2) The legal foundation of student rights in the Philippines
A. Constitutional anchors
Right to due process (Art. III, Sec. 1) When a school action affects your status (grades, promotion, graduation, suspension/dismissal), you are entitled to fair procedures—notice of the basis, an opportunity to be heard, and a decision made under known rules.
Equal protection (Art. III, Sec. 1) Requirements must not be discriminatory. Different treatment must have a valid basis and be applied consistently.
Right to education and State policy (Art. XIV) The State’s education policy framework supports access, quality, and fairness in educational governance.
Academic freedom (Art. XIV, Sec. 5[2])—and its limit Higher education institutions enjoy academic freedom, but it is not a license for arbitrariness. Requirements must still comply with law, public policy, and the institution’s own rules, and must not violate student rights.

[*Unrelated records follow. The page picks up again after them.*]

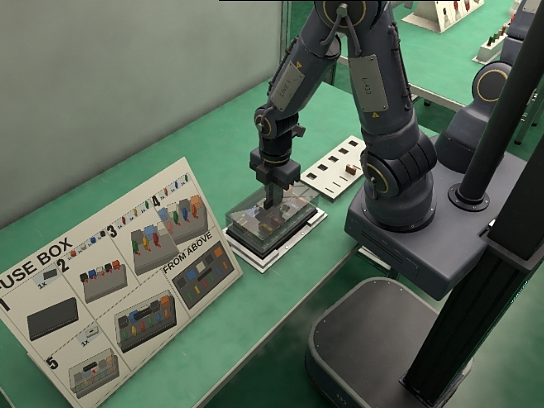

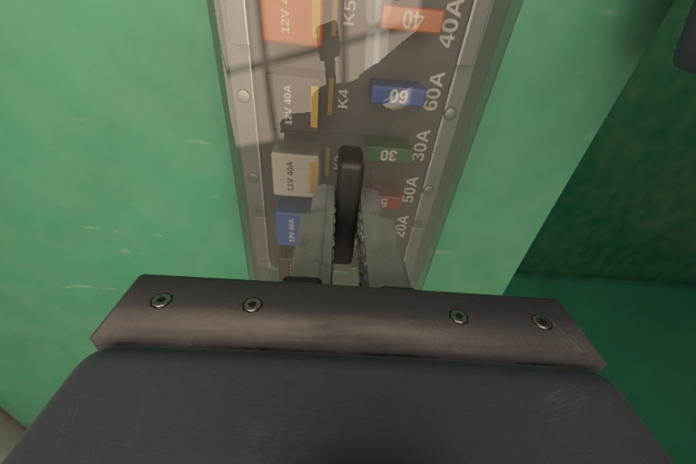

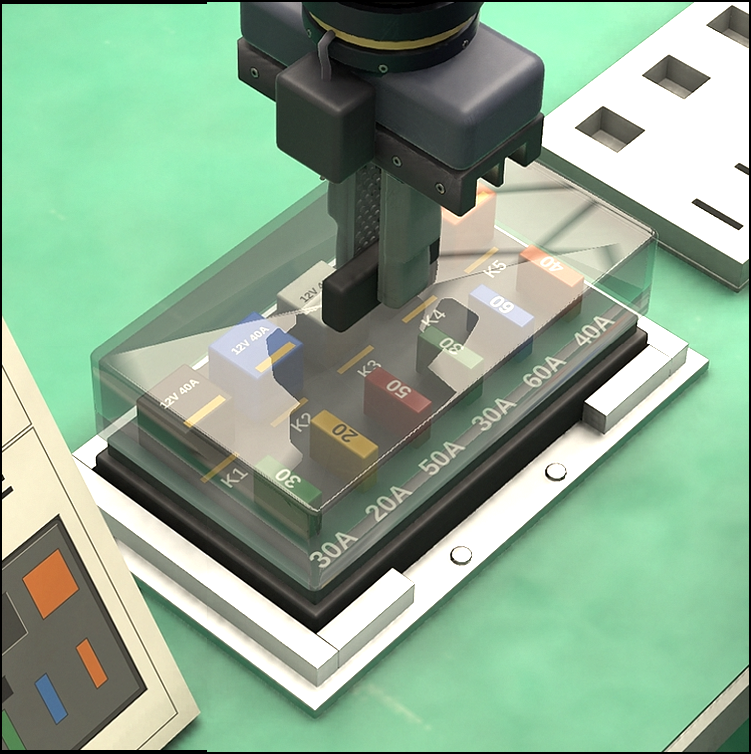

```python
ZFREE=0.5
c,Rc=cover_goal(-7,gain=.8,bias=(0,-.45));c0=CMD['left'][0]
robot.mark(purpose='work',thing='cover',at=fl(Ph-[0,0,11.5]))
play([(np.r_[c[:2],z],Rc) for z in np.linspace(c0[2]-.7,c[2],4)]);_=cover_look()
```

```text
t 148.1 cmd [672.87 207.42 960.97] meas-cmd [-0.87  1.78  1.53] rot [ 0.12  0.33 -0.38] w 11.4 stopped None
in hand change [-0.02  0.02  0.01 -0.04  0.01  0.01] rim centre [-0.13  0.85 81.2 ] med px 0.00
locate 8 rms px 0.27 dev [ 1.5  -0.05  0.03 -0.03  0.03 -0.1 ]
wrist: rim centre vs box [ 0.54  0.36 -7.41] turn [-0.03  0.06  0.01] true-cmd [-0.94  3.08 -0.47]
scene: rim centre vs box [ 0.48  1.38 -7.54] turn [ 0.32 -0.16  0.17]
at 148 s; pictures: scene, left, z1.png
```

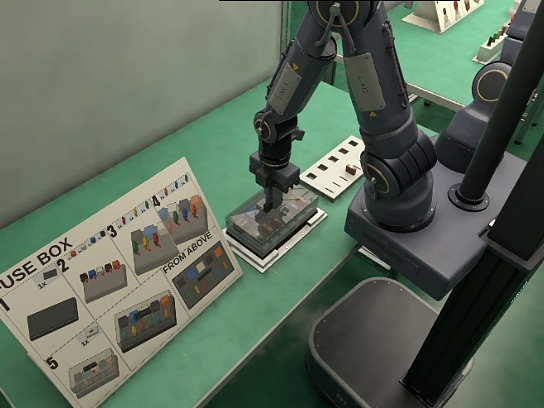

B. The “school–student relationship” as a legal relationship
Philippine law and jurisprudence commonly treat enrollment as creating a contractual relationship: the school sets rules (handbook, catalog, course syllabi), and the student agrees by enrolling; in turn, the school must follow its own rules, act in good faith, and deliver promised academic services reasonably.
Key practical consequence:
- If the handbook/syllabus says “these are the grading components,” sudden new major requirements without proper process can be attacked as breach of policy/contract, arbitrariness, or bad faith, depending on facts.
C. Administrative regulation (DepEd and CHED spheres)
- DepEd oversees basic education (K–12).
- CHED oversees higher education (college/university programs, unless exempted by law).
- TESDA covers technical-vocational training.
Even private schools operate within these regulatory regimes. Schools must comply with minimum standards, fair assessment policies, and student welfare requirements embedded in departmental frameworks and institutional permits/recognitions.
D. Civil law concepts that help students
Even without citing a single “student rights statute,” students can invoke broad principles:
- Obligations and contracts: parties must comply with agreed terms; performance must be in good faith.
- Abuse of rights / bad faith: a right exercised purely to harm or oppress can be actionable.
- Damages: in extreme cases involving bad faith, discrimination, harassment, or clear abuse, civil liability may arise.
3) Common forms of “unfair academic requirements” and the legal issues they raise
1) Sudden changes to grading/requirements with no notice
Examples
- A new “major project” worth 40–60% added late in the term.
- A new requirement becomes a condition for taking the final exam.
Legal/policy issues
- Violation of due process in academic evaluation (procedural fairness).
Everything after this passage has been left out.